Home to more than 200 nationalities, Dubai holds the title of the world’s most cosmopolitan city following the latest World Migration Report – a testimony that the city has long been a meeting point for the world.
Dubai is gradually becoming a place not only for trade and business, but also a hub for sharing ideas, experiences and inspiration in an environment that provides unique opportunities for startups.
This can be of a great inspiration to this country, but it is imperative for Ghana to consider adopting some of the strategies which have worked perfectly for Dubai, and how such examples have helped transform the economy of the Emirates.

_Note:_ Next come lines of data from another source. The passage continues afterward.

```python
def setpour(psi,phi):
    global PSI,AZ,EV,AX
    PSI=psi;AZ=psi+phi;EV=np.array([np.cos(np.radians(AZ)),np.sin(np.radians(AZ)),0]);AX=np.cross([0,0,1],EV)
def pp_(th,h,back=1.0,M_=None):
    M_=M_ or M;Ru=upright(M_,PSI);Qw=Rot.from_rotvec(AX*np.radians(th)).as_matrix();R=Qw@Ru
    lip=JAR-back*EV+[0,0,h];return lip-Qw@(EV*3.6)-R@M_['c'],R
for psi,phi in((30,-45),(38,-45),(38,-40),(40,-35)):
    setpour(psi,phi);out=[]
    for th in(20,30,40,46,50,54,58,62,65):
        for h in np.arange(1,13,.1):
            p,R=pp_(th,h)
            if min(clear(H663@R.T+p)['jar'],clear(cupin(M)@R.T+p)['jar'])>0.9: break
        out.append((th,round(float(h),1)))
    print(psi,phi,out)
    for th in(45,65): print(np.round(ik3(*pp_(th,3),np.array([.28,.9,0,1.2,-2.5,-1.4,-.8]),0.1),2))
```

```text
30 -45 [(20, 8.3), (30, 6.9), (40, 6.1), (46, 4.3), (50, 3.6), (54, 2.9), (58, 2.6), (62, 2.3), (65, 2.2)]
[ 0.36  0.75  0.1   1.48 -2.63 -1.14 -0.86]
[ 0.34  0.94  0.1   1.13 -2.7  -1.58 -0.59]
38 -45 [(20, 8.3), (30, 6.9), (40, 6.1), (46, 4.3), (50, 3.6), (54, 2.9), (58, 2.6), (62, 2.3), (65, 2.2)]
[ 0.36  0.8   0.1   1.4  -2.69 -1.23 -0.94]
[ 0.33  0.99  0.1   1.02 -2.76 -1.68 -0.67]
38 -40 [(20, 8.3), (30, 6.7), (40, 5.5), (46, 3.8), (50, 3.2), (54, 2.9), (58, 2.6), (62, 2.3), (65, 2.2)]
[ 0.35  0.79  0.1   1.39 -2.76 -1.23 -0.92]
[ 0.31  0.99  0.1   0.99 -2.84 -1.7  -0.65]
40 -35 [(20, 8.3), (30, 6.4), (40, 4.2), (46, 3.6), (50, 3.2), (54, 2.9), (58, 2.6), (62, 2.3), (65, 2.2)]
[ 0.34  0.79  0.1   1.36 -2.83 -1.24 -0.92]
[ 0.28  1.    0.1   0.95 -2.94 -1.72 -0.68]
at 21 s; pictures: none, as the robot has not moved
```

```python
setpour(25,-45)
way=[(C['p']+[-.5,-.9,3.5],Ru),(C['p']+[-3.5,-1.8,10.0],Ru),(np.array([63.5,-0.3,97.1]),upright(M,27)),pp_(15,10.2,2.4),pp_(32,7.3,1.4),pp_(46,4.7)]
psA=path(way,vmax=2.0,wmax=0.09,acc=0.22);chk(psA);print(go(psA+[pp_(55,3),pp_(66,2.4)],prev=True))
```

Ghana already has a tradition of attracting investments into agriculture and agro-processing. However, investment into other key sectors including financial services, infrastructure, transportation, ICT and tourism are growing at a slower pace than expected.
Unlike Ghana, Dubai has emerged as a global hub for financial services, logistics, hospitality and trade and is steadily growing in other sectors including healthcare, technology and clean energy, nourishing a strong and diverse knowledge base and community of trained professionals that make it the ideal location for association conferences, corporate meetings and business events.
Dubai in its bid to attract investors all around the globe into key sectors, has put in place proactive tax laws which Ghana can take a cue from.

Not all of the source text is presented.